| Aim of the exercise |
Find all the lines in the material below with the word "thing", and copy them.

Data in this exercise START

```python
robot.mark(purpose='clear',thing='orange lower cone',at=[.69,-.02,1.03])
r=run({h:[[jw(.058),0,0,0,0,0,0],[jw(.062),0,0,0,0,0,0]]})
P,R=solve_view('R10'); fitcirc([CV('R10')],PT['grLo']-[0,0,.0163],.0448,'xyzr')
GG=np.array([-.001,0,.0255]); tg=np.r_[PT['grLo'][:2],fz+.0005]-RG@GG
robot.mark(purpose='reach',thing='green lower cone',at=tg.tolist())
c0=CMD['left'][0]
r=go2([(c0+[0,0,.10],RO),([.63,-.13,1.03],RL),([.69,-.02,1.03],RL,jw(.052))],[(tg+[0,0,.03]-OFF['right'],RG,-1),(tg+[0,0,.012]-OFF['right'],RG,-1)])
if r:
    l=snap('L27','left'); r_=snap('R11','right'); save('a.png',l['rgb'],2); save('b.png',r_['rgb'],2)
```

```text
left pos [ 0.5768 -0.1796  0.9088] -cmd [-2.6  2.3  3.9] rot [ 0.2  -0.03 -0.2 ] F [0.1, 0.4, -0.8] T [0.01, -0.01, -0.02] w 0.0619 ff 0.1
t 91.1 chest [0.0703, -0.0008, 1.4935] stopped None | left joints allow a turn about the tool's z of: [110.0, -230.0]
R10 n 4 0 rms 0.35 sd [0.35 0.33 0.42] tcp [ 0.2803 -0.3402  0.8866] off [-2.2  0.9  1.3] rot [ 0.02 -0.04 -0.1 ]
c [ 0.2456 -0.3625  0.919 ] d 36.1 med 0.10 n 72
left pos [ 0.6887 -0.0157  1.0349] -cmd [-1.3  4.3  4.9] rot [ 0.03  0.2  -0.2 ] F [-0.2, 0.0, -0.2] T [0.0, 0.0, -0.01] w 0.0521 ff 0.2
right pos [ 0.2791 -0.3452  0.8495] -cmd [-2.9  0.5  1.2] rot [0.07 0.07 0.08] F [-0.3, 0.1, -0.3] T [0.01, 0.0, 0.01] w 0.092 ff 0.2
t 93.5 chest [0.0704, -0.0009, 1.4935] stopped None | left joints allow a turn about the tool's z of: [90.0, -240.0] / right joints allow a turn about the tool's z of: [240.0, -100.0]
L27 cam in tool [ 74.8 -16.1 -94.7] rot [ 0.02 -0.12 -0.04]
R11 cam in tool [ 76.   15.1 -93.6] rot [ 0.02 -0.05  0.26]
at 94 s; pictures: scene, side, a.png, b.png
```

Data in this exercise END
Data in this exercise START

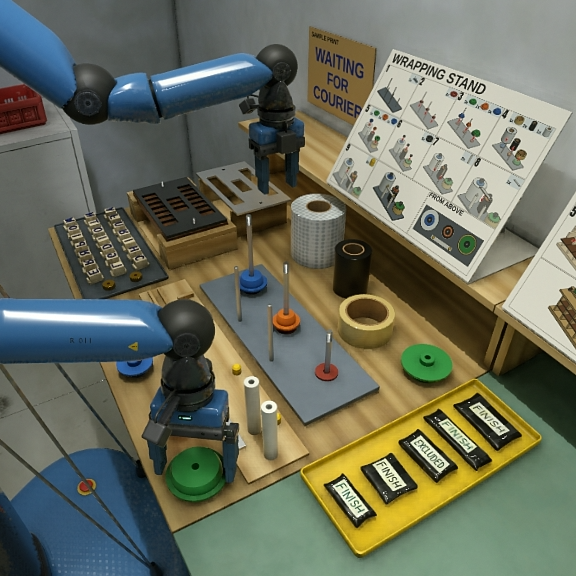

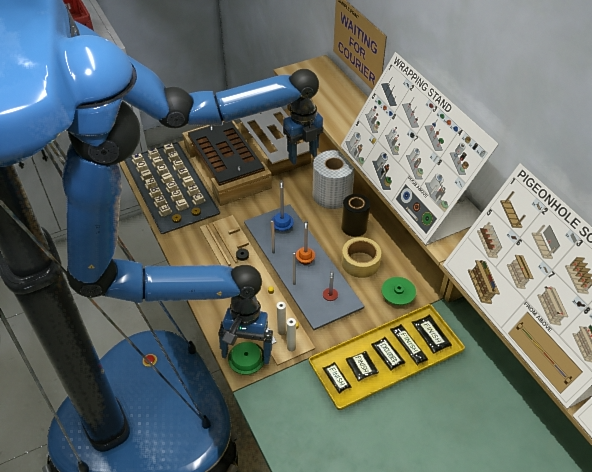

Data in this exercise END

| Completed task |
robot.mark(purpose='clear',thing='orange lower cone',at=[.69,-.02,1.03])
robot.mark(purpose='reach',thing='green lower cone',at=tg.tolist())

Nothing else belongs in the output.